Dans son essai, "Les troubles relationnels mère enfant, une psychothérapie en milieu judiciaire", elle montre comment ce roman de la grossesse permet aux affects de retrouver une place dans la relation, permet à la mère de reconnaître ses origines et celles de ses enfants. La mère, en étant ainsi invitée à parler d'elle et son histoire, trouve une identité nouvelle. Elle parle et revit sa maternité autrement qu'en terme de grossesse et d'accouchement. Elle ne se confond plus avec ses enfants, ne confond plus ses enfants en un seul. "Car cette indifférenciation psychologique est déjà une forme de maltraitance, elle n'est certes pas repérée par la justice,mais se retrouve de façon massive dans les familles suivies sur ordre de la justice."

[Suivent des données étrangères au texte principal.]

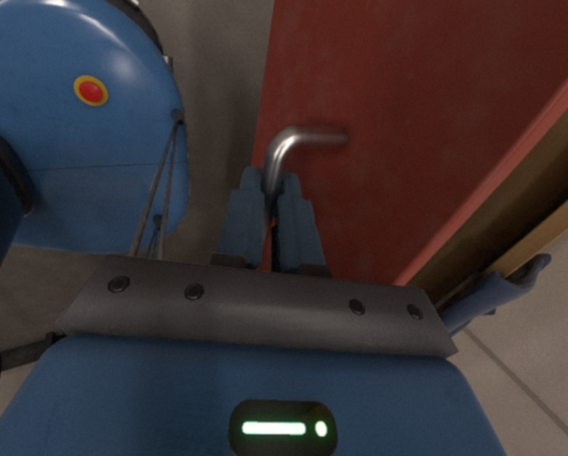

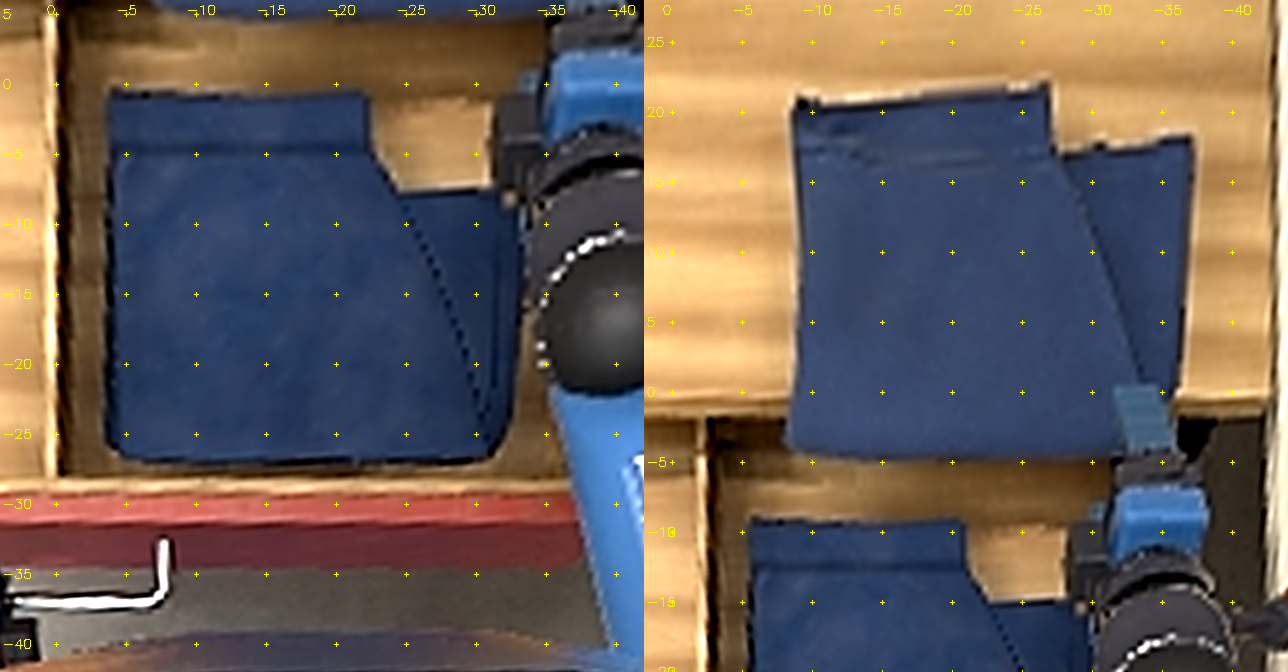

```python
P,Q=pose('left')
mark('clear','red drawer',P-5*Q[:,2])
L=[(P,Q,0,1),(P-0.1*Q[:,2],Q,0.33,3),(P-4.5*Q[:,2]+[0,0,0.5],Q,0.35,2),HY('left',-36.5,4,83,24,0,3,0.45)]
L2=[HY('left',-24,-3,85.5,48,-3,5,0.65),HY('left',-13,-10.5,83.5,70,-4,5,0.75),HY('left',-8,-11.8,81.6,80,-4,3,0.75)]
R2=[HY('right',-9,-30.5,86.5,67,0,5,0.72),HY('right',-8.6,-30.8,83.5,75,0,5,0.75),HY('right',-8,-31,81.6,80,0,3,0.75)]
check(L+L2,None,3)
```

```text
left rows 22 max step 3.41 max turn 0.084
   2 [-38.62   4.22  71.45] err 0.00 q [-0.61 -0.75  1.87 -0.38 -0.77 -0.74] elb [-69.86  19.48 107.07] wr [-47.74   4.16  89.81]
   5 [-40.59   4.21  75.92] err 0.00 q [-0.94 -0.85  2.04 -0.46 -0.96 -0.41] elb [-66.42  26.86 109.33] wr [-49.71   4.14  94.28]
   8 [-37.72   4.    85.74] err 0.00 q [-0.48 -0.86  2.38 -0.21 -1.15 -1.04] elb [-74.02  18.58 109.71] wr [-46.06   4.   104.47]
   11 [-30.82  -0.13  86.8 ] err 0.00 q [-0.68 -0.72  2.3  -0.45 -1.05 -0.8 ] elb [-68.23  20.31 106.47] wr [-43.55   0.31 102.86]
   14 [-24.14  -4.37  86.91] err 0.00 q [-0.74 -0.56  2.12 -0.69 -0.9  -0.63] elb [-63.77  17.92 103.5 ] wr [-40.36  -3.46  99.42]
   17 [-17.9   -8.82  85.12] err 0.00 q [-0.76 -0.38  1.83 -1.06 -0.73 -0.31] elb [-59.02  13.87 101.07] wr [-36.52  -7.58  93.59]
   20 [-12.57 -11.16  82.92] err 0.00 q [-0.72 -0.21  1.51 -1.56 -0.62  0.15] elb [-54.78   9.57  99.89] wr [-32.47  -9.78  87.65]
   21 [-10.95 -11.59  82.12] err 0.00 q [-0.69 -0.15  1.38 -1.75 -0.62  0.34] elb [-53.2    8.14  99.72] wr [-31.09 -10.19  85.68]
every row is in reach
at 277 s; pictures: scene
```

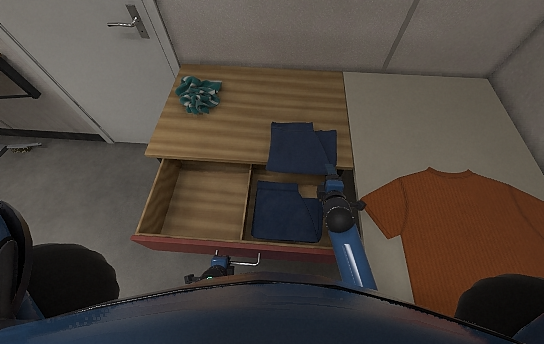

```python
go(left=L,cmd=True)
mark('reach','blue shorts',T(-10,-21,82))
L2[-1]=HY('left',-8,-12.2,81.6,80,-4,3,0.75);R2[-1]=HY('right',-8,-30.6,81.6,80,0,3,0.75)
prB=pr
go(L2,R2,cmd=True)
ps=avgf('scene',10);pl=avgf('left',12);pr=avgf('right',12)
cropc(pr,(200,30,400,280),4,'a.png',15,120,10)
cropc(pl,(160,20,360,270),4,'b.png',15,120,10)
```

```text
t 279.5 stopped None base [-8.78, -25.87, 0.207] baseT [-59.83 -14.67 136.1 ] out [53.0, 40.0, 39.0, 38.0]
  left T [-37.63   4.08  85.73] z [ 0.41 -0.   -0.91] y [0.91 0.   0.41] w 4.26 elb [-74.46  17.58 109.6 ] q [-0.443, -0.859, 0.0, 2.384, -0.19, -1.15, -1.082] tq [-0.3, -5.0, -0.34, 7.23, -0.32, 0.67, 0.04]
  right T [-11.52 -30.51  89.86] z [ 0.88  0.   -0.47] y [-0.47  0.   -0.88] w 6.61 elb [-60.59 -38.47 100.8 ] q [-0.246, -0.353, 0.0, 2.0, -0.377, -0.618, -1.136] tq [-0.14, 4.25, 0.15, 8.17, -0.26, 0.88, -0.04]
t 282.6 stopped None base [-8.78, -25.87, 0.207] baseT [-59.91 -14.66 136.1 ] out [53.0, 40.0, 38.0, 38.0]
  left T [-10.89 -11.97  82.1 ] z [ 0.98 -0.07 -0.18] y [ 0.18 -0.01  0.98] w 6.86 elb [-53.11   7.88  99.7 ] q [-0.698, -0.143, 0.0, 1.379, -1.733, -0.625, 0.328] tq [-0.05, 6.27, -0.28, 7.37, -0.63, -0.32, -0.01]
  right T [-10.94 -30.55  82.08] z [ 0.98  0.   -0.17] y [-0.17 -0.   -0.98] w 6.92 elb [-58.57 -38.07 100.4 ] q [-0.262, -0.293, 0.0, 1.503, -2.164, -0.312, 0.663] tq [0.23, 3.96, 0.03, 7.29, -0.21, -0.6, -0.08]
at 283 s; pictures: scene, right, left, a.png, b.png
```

La question de l'incestuel
Ce roman de grossesse renseigne aussi le thérapeute sur deux conflits fondamentaux, le conflit de deuil imaginaire et le conflit oedipien. "Là se trouve la clef de la prévention des difficultés relationnelles mère-enfant. Là commencent les''raisons'' de la maltraitance et celles de sa récidive", prévient l'auteur.

Souad Ben Hamed avait d'abord écrit une thèse de doctorat ; ici, elle s'adresse aux professionnels. "J'ai illustré la théorie et les concepts de cas concrets pour les aider à écouter les parents autrement, les aider à repérer ce qui doit changer."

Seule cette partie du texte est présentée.